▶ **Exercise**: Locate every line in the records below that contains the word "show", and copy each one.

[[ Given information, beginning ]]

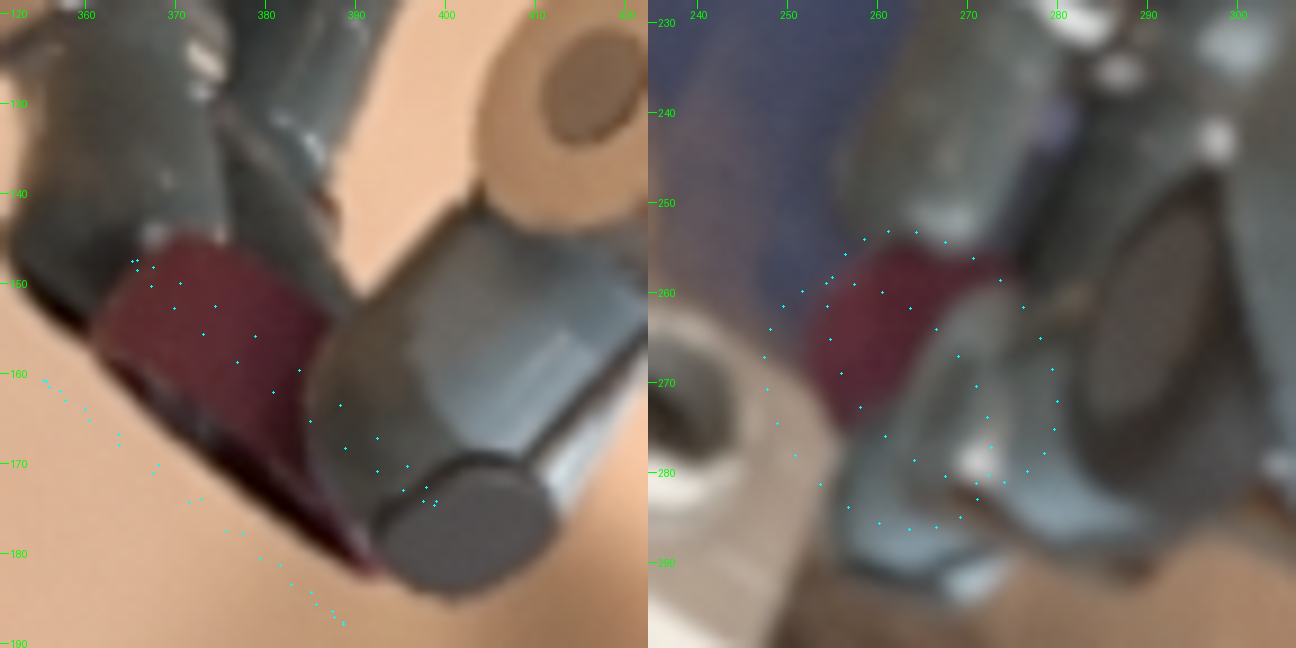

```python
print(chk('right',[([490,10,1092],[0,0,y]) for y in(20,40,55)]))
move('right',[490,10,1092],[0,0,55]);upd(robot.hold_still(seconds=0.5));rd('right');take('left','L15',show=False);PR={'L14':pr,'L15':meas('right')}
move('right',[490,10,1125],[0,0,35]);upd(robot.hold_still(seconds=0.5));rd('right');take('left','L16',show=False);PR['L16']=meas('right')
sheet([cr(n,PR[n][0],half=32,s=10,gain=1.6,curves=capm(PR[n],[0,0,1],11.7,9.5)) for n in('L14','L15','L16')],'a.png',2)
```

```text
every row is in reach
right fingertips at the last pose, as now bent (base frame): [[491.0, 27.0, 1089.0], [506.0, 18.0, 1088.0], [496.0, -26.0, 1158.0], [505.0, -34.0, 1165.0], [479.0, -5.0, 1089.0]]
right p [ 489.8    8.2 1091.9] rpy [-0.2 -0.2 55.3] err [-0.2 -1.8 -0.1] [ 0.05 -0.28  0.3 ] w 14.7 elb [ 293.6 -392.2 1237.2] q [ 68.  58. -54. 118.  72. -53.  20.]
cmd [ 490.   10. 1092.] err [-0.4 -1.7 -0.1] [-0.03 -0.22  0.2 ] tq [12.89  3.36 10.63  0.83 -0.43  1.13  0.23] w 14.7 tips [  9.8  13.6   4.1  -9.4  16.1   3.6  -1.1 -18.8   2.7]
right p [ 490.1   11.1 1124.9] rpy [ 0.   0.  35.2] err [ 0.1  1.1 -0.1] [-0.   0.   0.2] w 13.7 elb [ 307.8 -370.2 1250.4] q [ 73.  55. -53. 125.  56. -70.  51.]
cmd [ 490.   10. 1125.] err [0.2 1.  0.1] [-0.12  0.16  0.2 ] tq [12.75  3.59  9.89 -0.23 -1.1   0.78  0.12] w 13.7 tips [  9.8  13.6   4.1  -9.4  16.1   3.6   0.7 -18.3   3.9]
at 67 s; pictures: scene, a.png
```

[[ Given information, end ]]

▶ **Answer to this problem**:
move('right',[490,10,1092],[0,0,55]);upd(robot.hold_still(seconds=0.5));rd('right');take('left','L15',show=False);PR={'L14':pr,'L15':meas('right')}
move('right',[490,10,1125],[0,0,35]);upd(robot.hold_still(seconds=0.5));rd('right');take('left','L16',show=False);PR['L16']=meas('right')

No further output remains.